The Warrants, Representative's Warrants and Underlying Warrants will conform to
the descriptions thereof contained in the Registration Statement and the
Prospectus.
(o) The Company is not in violation of, or in default
under, (i) any term or provision of its Articles of Incorporation or Bylaws,
each as amended; (ii) any material term or provision or any financial covenants
of any indenture, mortgage, contract, commitment or other agreement or
instrument to which it is a party or by which it or any of its properties or
business is or may be bound or affected; or (iii) any existing applicable law,
rule, regulation, judgment, order or decree of any governmental agency or court,
domestic or foreign, having jurisdiction over the Company, its business or any
of the Company's properties.

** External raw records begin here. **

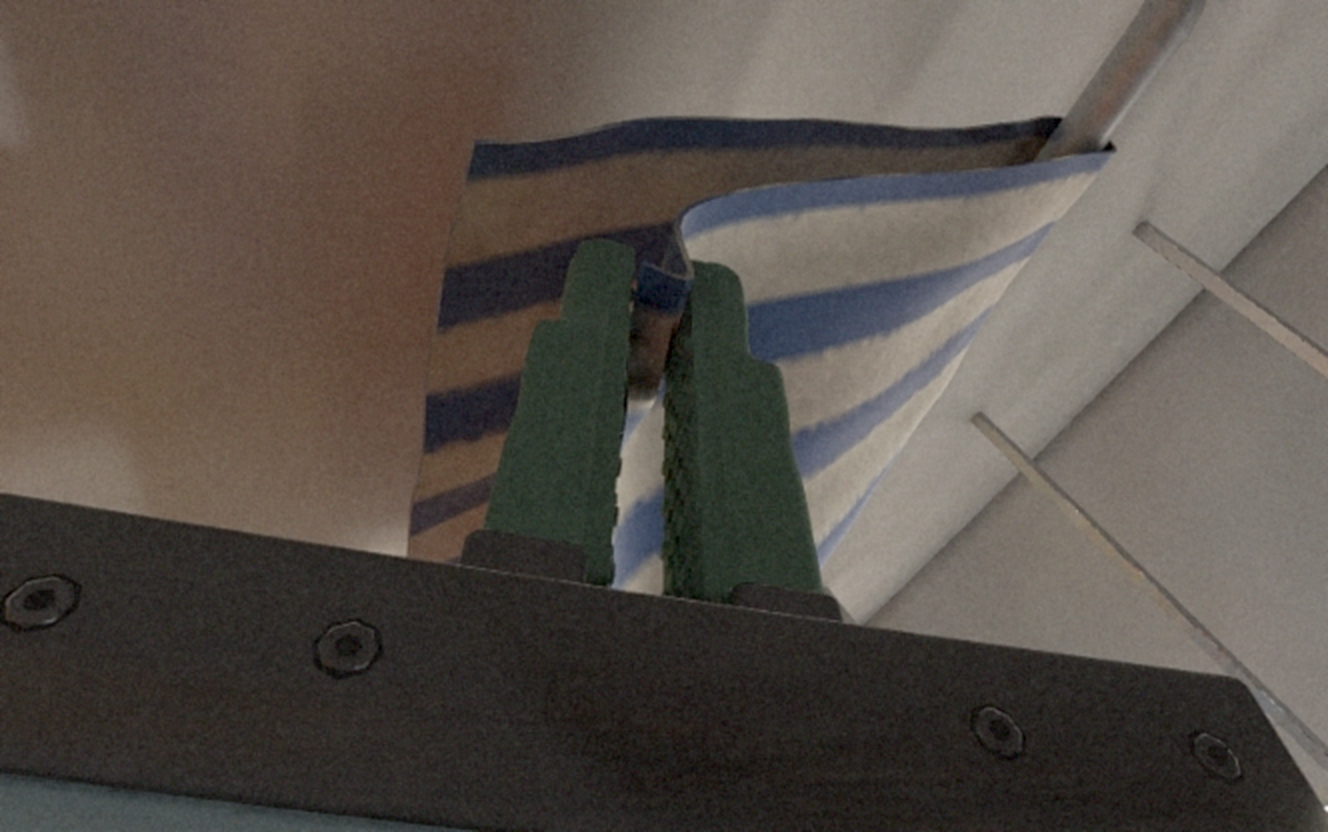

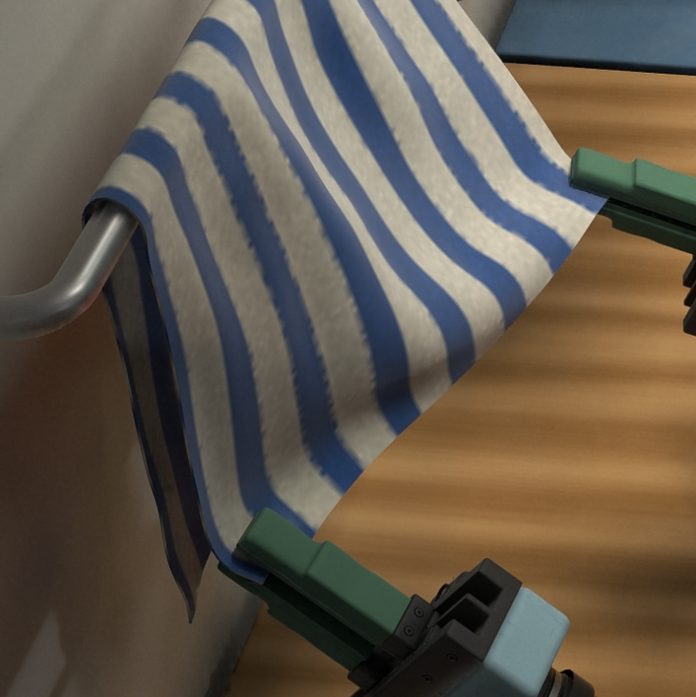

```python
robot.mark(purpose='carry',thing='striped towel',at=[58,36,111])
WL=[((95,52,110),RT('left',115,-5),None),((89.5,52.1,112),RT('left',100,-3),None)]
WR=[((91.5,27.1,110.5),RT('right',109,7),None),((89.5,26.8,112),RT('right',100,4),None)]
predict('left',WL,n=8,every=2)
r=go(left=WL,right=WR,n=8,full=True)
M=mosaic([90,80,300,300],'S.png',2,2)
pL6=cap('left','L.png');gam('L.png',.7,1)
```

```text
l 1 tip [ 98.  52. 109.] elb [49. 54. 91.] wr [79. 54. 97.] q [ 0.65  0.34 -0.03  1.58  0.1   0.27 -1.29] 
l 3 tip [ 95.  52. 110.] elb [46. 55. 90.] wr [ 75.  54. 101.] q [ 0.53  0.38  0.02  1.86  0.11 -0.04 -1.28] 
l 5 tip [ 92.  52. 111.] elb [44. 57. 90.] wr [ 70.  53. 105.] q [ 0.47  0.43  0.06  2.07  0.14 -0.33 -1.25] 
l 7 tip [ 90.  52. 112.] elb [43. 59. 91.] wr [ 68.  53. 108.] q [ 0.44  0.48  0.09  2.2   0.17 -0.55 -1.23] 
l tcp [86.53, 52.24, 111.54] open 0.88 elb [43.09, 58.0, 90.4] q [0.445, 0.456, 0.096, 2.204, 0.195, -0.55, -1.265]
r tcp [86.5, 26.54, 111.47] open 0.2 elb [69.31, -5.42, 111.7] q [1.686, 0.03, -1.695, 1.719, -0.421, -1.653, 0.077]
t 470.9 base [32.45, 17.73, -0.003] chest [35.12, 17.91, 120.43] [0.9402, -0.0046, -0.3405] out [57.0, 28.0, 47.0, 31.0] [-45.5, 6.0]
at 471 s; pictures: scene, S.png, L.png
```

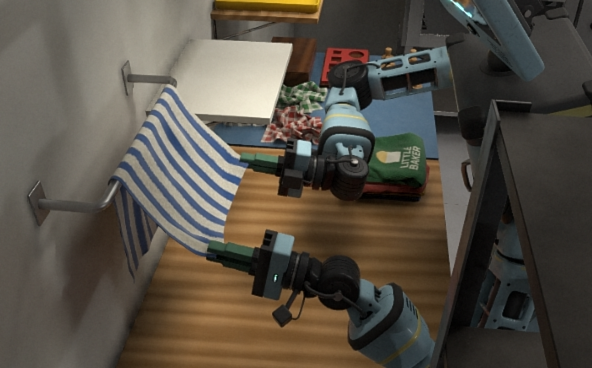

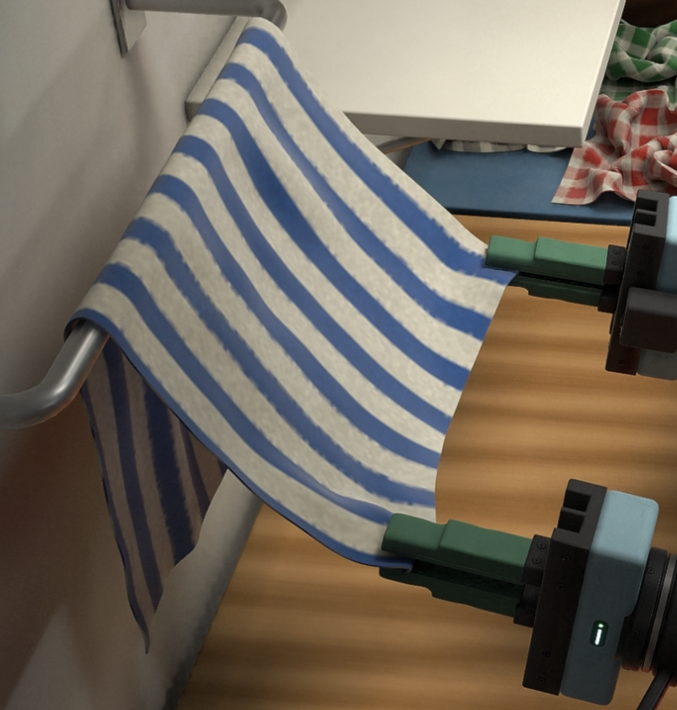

The Company owns, possesses or has obtained all
governmental and other (including those obtainable from third parties) Permits
necessary to own or lease, as the case may be, and to operate its properties,
whether tangible or intangible, and to conduct any of the business or operations
of the Company as presently conducted, and all such Permits are outstanding and
in good standing, and there are no proceedings pending or, to the best of the
Company's knowledge, threatened (nor, to the best of the Company's knowledge, is
there any basis therefor), seeking to cancel, terminate or limit such Permits.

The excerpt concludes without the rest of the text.